Harapan datang dari seseorang yang tak terduga. Vivi akhirnya berani bercerita kepada guru silatnya—sosok yang kemudian membawanya kabur ke Semarang dan akhirnya menjadi suaminya. Namun, luka-luka yang ia tinggalkan pada masa lalu tidak bisa hilang begitu saja. Tubuh dan jiwanya menyimpan trauma yang terus menghantuinya hingga kini.
Cerita serupa datang dari Butet, korban lainnya. Ia juga mengalami penyiksaan selama bekerja di OCI. Butet bahkan sempat hamil, dan bukannya mendapat dukungan, ia justru dirantai selama dua bulan sebagai bentuk hukuman. “Saya tidak sempat menyusui anak saya. Bahkan saat dia lahir, langsung dipisahkan,” ujarnya sembari menahan air mata.
Rantai Eksploitasi
Dua tahun berselang, Butet akhirnya bertemu kembali dengan anaknya. Tapi harapan untuk menjalin kedekatan kandas. “Anak saya bahkan tidak mengenal saya,” ucapnya dengan nada getir.
Yang lebih menyakitkan lagi, sang anak ternyata dijadikan korban berikutnya: dilatih menjadi pemain sirkus sejak kecil. Rantai eksploitasi itu seolah tidak pernah putus.
Kisah Vivi dan Butet mencerminkan betapa sistematisnya praktik eksploitasi ini dijalankan. Bukan hanya tubuh mereka yang direnggut, tapi juga masa depan, hak pendidikan, dan bahkan hak menjadi ibu. Satu demi satu, hak-hak dasar itu dilucuti oleh industri yang seharusnya menjadi tempat berkarya, bukan menyiksa.
Publik pun mulai tersadar. Di balik sorotan lampu sirkus yang memukau, ternyata ada penderitaan mendalam yang selama ini tersembunyi. Kasus ini membuka mata kita tentang pentingnya perlindungan hukum dan penegakan keadilan di industri hiburan, terutama yang melibatkan anak-anak dan perempuan.

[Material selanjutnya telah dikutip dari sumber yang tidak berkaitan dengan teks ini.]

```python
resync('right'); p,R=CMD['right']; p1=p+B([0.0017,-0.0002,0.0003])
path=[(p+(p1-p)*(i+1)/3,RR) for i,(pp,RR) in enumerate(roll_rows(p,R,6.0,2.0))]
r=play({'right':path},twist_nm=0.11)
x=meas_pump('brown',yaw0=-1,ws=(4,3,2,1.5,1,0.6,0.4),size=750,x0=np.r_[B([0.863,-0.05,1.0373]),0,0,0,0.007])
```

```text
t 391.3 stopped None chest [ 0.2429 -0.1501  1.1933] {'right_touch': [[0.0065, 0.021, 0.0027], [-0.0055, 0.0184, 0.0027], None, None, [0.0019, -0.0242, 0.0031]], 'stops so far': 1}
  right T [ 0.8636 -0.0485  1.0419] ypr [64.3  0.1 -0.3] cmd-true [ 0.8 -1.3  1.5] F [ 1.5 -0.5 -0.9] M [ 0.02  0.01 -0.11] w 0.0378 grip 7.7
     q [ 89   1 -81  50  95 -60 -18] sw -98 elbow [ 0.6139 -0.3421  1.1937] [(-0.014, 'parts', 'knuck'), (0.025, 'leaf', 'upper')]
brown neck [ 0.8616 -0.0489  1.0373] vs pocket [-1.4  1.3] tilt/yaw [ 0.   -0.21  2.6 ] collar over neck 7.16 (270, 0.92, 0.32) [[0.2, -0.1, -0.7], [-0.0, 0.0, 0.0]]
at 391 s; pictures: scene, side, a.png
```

Apa yang para korban alami adalah pelanggaran terhadap hak dasar sebagai manusia. Negara seharusnya hadir, bukan hanya setelah kasus meledak, tetapi jauh sebelumnya: dengan pengawasan ketat, regulasi yang berpihak pada korban, dan perlindungan hukum yang tegas terhadap pelaku.
Penting juga bagi masyarakat untuk memahami bahwa tidak semua gemerlap berarti indah. Edukasi mengenai hak-hak pekerja, terutama bagi perempuan dan anak, menjadi hal krusial agar mereka tidak mudah termanipulasi dan tereksploitasi.
Kita perlu menghapus praktik-praktik buruk yang selama ini ditoleransi atas nama “tradisi” atau “hiburan”. Dunia sirkus—atau dunia hiburan apapun—tidak boleh menjadi tempat penyiksaan. Ia harus menjadi ruang aman bagi semua pekerja di dalamnya, termasuk perempuan dan anak-anak.
Kisah Vivi dan Butet bukan hanya cerita lama yang baru mereka buka, tapi juga pengingat keras bahwa keadilan masih menjadi barang mahal bagi mereka yang paling lemah. Sudah saatnya kita berhenti memalingkan wajah dari kenyataan dan mulai berdiri bersama mereka yang berani bersuara. []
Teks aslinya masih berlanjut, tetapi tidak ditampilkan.